Now, why do you suppose the Lord God Almighty would do such a
thing? . . . Of all the people who inhabited the country
adjacent to the Kingdom of Israel, from the wealthy to the moderately
comfortable; . . . of all the people who inhabited the country adjacent
to the Kingdom of Israel . . .
why
would the Lord God Almighty send Elijah to be fed and sheltered by a
destitute widow who had but a handful of meal in a jar and a little oil
in a cruse and was, when Elijah arrived, just then gathering sticks to
prepare a cake for herself and her son so that they might eat it and
then die of starvation, having nothing more? Why would God
pick the most destitute widow in all of Zarephath and demand that she
share the last of her food with His prophet? . . . Well, I
believe today’s Sequence Psalm provides us with the answer: .
. . Psalm 146 reads,
“Put not your trust in rulers, nor in any child of earth, for
there is no help in them. . . . Happy are they who have the
God of Jacob for their help(!) whose hope is in the Lord their God; . .
. who keeps his promise for ever.”
The Lord God Almighty did what He did in order to give us, in the widow
of Zarephath, an example of the reliable and infallible advice which
Holy Scripture gives us.
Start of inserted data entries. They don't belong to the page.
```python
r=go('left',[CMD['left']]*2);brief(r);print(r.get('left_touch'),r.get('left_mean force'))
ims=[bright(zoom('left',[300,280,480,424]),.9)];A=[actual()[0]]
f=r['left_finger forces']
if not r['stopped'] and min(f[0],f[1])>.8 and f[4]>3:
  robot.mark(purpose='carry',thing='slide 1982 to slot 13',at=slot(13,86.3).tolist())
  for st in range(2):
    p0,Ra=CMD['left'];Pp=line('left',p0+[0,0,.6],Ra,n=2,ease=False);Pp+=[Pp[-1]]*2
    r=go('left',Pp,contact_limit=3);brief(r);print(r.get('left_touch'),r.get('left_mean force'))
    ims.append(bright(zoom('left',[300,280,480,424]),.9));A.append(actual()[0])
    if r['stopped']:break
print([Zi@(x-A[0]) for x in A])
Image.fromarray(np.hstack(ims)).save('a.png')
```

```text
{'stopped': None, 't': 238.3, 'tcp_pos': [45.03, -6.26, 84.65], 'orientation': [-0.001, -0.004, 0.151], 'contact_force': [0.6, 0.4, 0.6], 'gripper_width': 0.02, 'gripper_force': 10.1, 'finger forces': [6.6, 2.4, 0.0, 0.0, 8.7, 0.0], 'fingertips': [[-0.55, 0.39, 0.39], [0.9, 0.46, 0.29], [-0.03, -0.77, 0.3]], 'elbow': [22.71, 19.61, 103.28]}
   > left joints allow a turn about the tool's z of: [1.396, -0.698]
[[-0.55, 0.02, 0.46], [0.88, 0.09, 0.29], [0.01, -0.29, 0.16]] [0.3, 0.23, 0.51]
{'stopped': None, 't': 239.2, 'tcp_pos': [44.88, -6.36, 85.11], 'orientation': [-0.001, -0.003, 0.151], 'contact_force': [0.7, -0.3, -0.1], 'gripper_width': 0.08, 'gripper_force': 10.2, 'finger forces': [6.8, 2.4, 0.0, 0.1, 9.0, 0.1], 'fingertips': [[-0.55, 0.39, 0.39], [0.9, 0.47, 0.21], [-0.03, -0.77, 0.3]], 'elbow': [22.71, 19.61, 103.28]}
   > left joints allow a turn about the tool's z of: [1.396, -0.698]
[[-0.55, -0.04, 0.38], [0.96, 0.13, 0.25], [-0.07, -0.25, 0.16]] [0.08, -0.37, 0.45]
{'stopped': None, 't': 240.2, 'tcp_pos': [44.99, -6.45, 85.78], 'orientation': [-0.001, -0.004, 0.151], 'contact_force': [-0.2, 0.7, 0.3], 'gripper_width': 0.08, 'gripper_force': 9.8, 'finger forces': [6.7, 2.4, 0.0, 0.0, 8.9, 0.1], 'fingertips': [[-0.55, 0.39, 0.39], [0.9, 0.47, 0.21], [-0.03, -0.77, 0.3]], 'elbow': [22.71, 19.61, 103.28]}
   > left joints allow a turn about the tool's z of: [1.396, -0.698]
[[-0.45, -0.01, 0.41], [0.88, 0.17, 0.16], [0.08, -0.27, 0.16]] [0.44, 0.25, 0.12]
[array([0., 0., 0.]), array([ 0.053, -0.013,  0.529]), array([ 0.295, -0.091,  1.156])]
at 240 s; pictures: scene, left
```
Because the widow doesn’t
chase Elijah off with one of the sticks she is gathering, . . . but in
the simplicity of her poverty believes and trusts in the promise of
God. And so, she “
did as Elijah said,”
the First Book of the Kings tells us, . . . and it happened just as the
Lord God Almighty promised it would. Elijah and the
widow’s household ate for many days. And while God
didn’t make the widow fabulously wealthy, neither did He
allow her subsistence to run out: “the jar of meal
was not spent, neither did the cruse of oil fail, according to the word
of the Lord which he spoke by Elijah.”
Saint Mark doesn’t tell us
which type of widow it was who caught Christ’s attention as
He sat opposite the Temple treasury. . . . But I suspect she
was the same sort of widow as the one Elijah encountered at
Zarephath: an unprotected widow who had to beg for the food
she and her son ate and the cast-offs that clothed them. . .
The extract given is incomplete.